To address the missing one, there is a.directedSimpleName but we want to distinguish between octaves and unisons so we would need a.directedSemiSimpleName but it isn't in music21. This has already been reported to music21.

alexandermorgan commented 8 years ago

The short answer is that music21 has no direct way to get the "missing" name from the chart above. But Myke has offered these two solutions. The first one currently works and the second one should work version 3. interval.prefixSpecs[i.specifier] + str(i.generic.semiSimpleDirected) i.diatonic.specifierAbbreviation + str(i.generic.semiSimpleDirected)

Regardless of how we decide to represent descending intervals, I think it's time we overhaul the complex indexer_func calls in interval.py. We already have 8 ways of computing intervals and there are still more desirable ones (using interval classes, using chromatic intervals, etc.) so we need a better solution than what we have.

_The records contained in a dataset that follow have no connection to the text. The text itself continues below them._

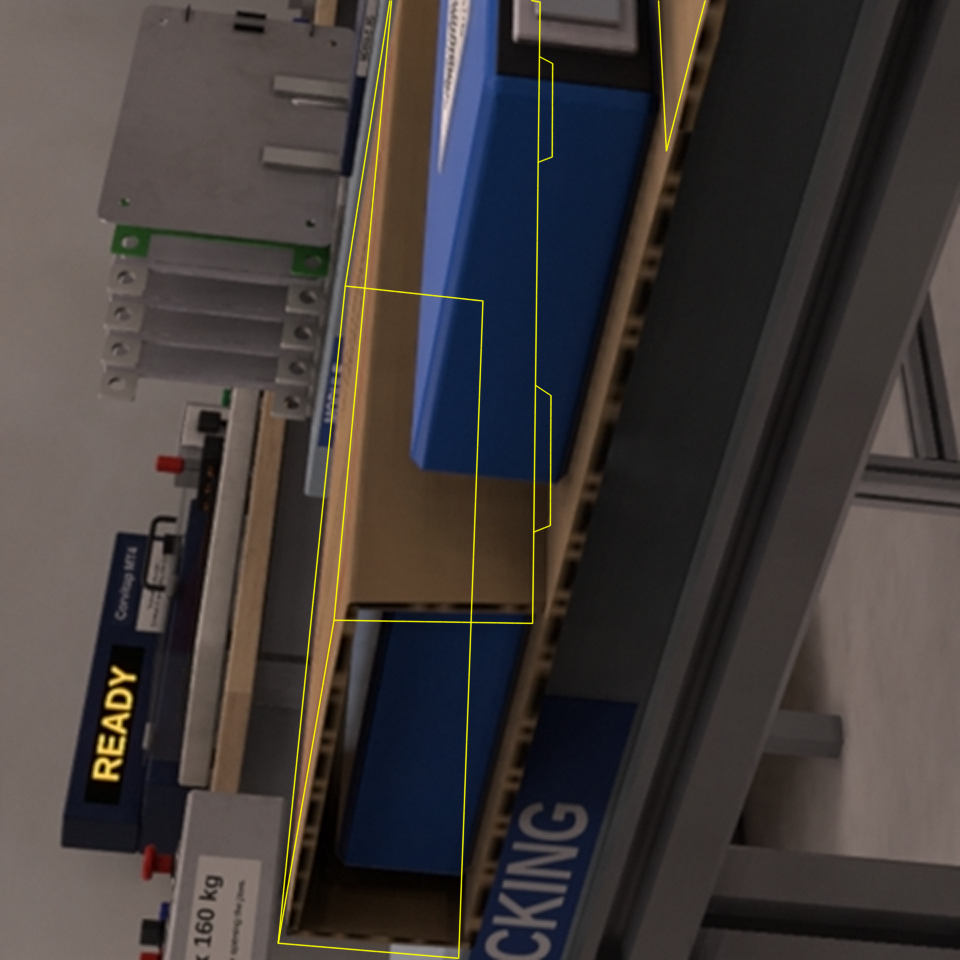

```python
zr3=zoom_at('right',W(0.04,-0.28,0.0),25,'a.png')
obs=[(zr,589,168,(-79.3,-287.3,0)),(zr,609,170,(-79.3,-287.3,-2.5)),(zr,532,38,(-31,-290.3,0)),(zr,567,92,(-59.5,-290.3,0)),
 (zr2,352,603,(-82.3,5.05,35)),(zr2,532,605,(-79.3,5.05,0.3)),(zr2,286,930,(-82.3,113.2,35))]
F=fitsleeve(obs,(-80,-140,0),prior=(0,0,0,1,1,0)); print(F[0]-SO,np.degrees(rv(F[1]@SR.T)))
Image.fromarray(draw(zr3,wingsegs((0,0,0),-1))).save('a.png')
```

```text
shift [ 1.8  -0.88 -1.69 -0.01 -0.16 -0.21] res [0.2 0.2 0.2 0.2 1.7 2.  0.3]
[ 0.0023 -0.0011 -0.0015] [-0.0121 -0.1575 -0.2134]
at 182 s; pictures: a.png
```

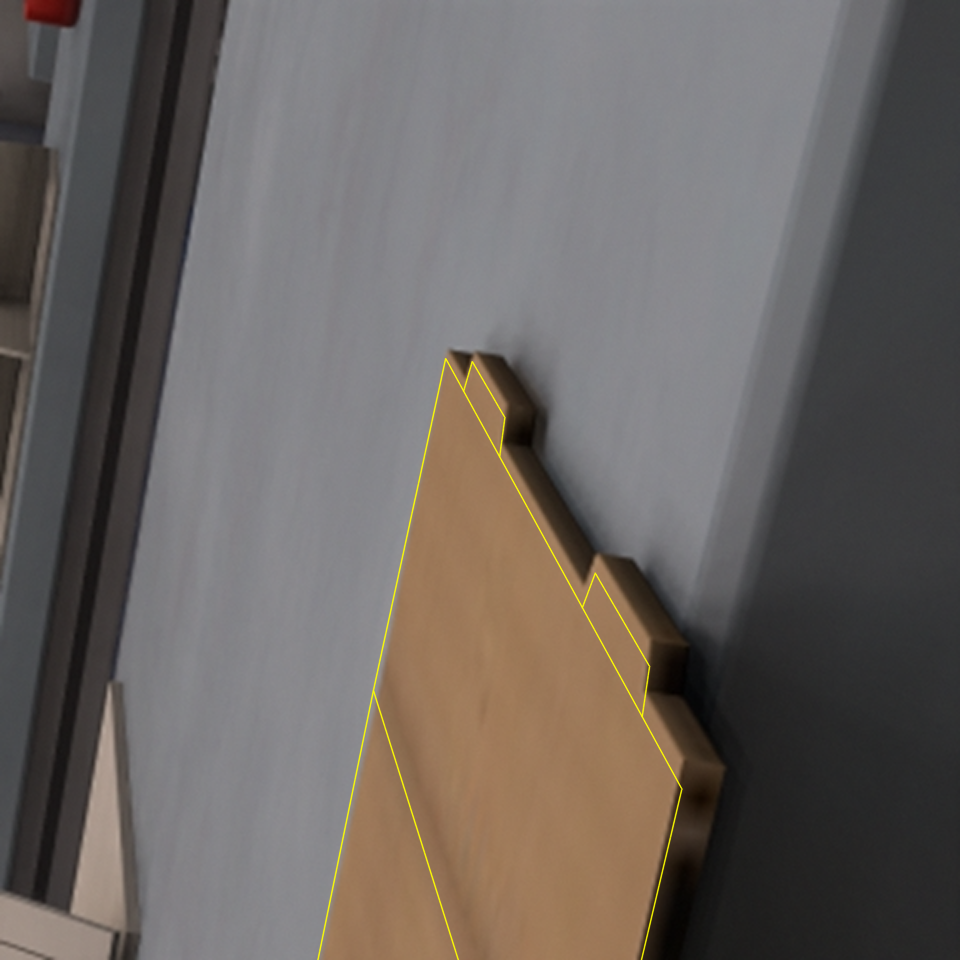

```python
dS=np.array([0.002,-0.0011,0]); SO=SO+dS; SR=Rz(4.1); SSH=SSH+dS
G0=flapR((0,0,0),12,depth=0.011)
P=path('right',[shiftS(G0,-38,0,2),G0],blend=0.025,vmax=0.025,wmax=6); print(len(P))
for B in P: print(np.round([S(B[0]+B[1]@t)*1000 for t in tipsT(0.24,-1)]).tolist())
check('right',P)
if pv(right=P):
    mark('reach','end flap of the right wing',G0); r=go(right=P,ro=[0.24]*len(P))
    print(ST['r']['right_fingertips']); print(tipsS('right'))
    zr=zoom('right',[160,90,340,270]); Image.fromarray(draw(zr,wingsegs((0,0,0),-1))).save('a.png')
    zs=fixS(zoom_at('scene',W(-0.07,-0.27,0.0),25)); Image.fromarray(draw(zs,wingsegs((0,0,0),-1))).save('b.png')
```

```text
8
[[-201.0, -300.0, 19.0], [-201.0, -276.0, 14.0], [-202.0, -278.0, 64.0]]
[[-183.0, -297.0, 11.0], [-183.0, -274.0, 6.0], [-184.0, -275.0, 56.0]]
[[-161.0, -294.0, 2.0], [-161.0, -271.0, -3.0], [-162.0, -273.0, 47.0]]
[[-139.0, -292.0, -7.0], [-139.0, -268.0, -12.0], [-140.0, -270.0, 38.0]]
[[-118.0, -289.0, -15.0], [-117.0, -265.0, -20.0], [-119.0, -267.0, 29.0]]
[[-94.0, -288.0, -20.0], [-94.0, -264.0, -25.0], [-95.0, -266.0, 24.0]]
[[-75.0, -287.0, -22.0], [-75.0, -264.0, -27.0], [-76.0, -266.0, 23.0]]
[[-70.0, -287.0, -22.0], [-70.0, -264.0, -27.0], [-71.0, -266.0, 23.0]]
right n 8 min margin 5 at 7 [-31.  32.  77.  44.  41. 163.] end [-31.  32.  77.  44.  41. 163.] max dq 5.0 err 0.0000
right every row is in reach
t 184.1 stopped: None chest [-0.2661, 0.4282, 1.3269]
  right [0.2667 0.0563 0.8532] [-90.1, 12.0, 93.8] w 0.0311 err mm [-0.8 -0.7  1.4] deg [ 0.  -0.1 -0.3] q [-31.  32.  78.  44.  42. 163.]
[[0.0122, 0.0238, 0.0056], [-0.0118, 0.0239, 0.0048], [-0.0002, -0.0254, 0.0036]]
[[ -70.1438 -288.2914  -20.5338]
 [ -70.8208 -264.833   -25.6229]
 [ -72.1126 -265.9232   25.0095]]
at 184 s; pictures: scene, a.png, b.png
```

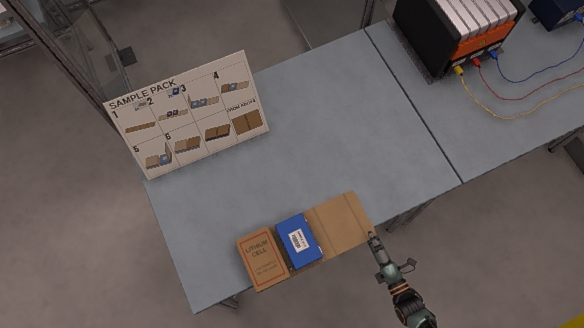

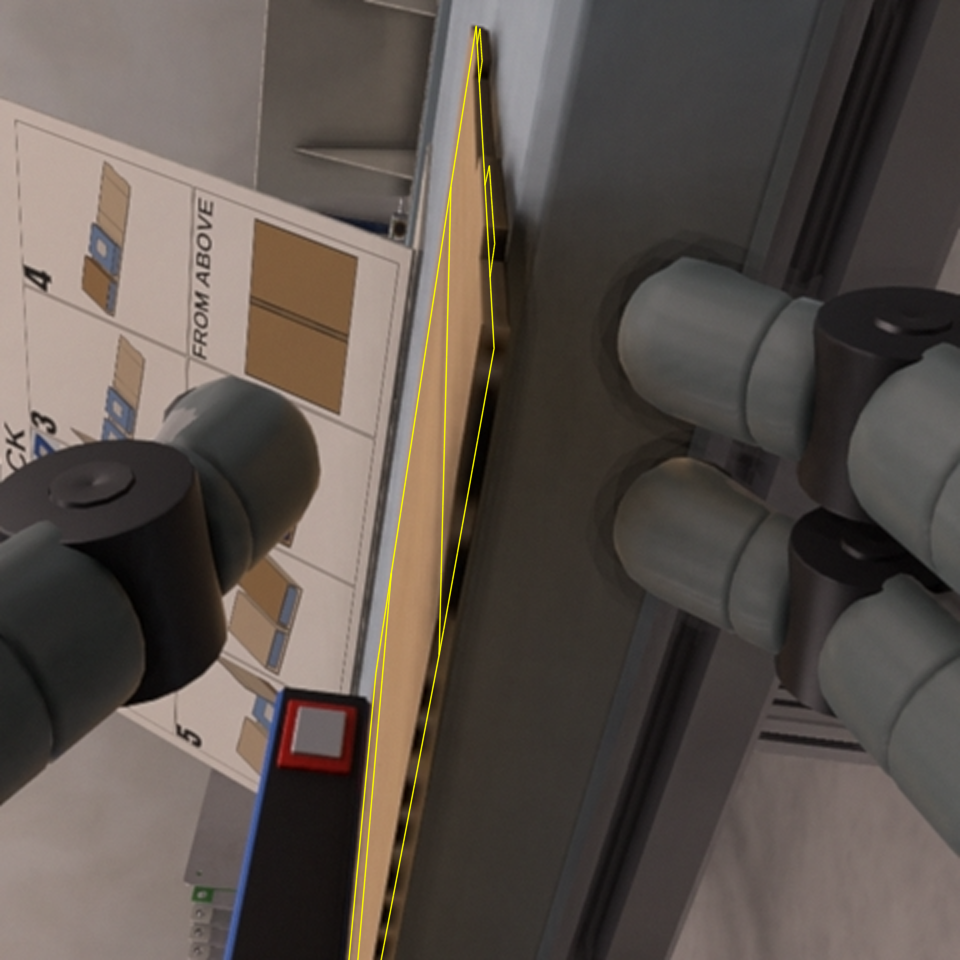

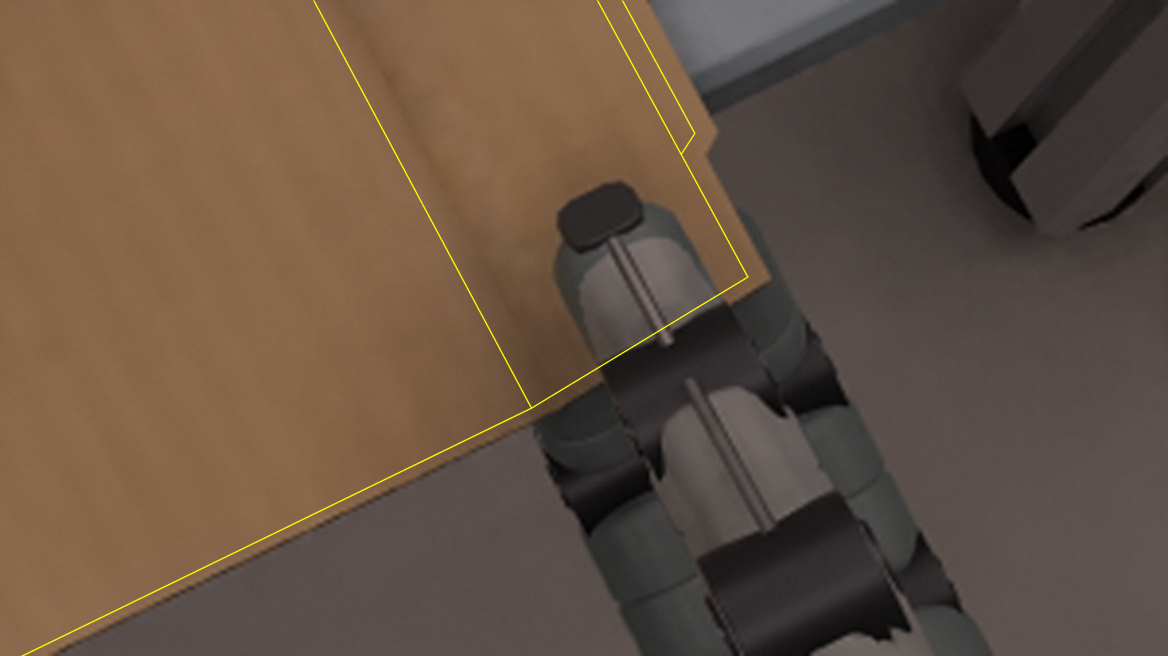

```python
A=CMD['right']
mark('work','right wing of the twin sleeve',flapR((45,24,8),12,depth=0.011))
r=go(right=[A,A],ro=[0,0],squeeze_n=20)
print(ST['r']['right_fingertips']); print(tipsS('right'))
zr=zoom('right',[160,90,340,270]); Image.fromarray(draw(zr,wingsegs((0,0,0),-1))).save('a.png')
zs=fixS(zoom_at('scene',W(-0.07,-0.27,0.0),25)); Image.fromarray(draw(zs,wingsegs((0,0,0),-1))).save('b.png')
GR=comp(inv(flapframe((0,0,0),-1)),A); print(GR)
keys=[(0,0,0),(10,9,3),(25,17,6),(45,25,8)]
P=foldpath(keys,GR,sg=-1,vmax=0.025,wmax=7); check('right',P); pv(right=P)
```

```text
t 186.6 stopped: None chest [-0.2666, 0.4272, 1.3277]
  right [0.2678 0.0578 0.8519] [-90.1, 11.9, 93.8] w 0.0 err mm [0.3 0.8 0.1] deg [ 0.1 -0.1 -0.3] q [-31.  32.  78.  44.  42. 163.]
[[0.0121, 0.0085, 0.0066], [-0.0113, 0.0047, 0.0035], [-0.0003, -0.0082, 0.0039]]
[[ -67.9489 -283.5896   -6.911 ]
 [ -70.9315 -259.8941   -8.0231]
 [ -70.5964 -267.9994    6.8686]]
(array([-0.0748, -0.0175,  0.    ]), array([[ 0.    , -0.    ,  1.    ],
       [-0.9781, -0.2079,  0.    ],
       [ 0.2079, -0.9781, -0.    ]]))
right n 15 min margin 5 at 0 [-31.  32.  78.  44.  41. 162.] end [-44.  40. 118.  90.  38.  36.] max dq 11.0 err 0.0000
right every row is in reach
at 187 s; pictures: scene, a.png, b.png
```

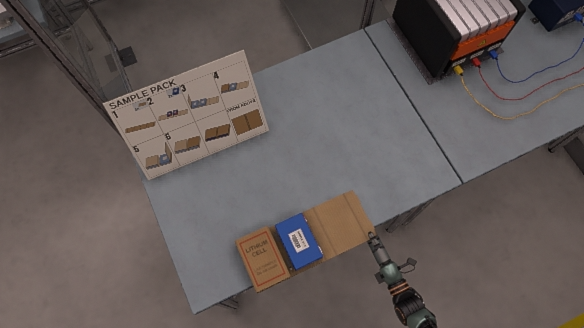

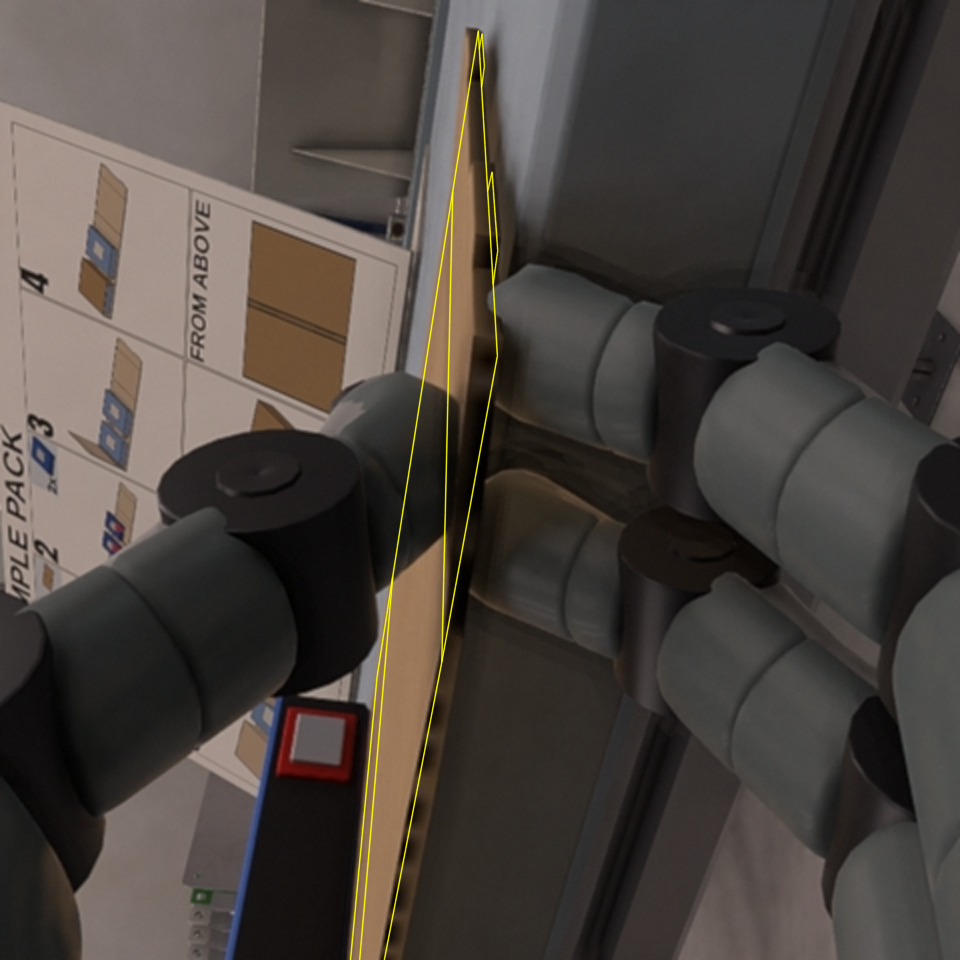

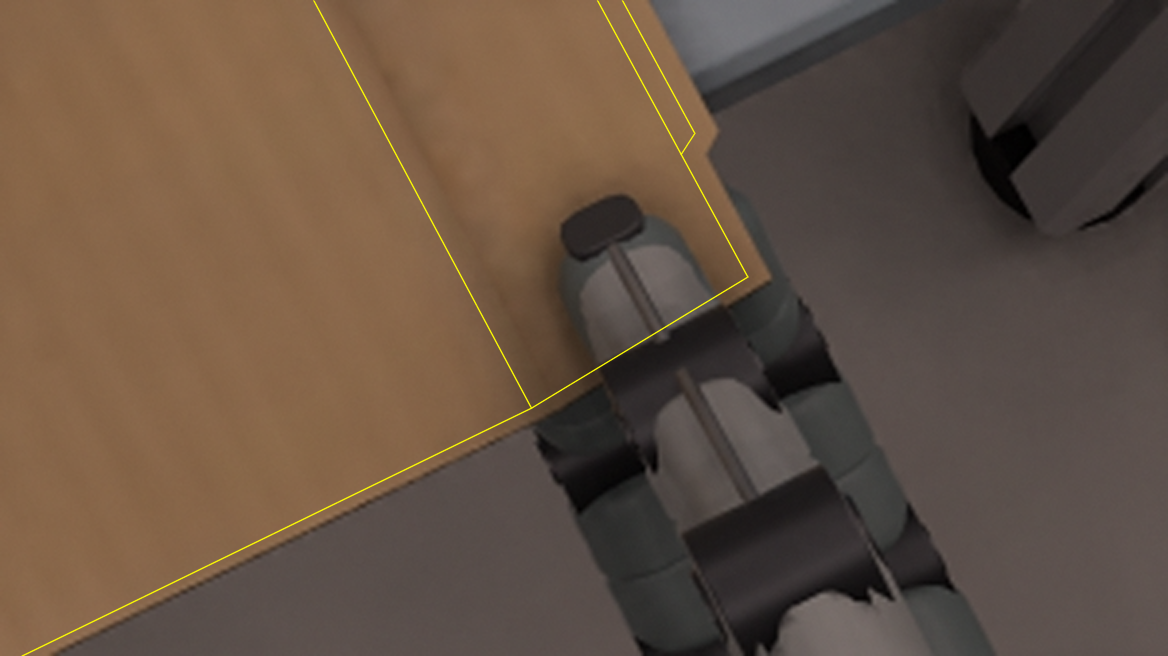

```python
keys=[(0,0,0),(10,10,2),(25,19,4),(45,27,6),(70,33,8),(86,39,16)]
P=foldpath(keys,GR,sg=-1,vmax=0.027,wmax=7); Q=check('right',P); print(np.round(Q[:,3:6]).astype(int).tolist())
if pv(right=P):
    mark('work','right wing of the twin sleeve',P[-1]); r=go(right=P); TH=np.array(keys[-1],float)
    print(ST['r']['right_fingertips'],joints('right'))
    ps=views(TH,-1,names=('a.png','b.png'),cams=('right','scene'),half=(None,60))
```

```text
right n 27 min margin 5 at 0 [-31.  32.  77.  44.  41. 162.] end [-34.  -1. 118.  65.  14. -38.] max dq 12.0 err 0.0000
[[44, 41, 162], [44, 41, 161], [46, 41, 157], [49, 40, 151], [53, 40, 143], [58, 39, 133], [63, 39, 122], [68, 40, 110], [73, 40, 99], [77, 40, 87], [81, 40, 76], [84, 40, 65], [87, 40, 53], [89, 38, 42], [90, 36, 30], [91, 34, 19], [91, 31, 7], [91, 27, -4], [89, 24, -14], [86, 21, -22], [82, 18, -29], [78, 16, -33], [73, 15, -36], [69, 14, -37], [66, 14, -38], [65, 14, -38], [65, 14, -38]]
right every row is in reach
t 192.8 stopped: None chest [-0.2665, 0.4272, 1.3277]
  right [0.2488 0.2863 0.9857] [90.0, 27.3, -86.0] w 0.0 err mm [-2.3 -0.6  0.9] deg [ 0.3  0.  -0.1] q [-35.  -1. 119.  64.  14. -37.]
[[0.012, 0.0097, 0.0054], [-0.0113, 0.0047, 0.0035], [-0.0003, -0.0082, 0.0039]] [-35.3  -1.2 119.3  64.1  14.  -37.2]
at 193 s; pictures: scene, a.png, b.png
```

alexandermorgan commented 8 years ago

@ahankinson brought up the good point that if we use an interval representation other than that of music21 we may run into trouble if we try to do something in music21 with the intervals we calculate (we don't do anything like this at the moment but it could easily happen in the future). This is actually not an issue because music21 can handle either representation of descending intervals, it just only outputs one type. In short, these two lines are functionally equivalent: a = interval.Interval('M-10') a = interval.Interval('-M10') A quick check showed them to have roughly equivalent performance too.

alexandermorgan commented 8 years ago

A simpler way to get this interval would be: a = interval.Interval('-M10') a.diatonic.directedSemiSimpleName

which returns 'M-3' but this doesn't solve the issue of us wanting the negative sign to come first.

alexandermorgan commented 8 years ago

Long story short, we decided not to do this and to just keep things the way they are.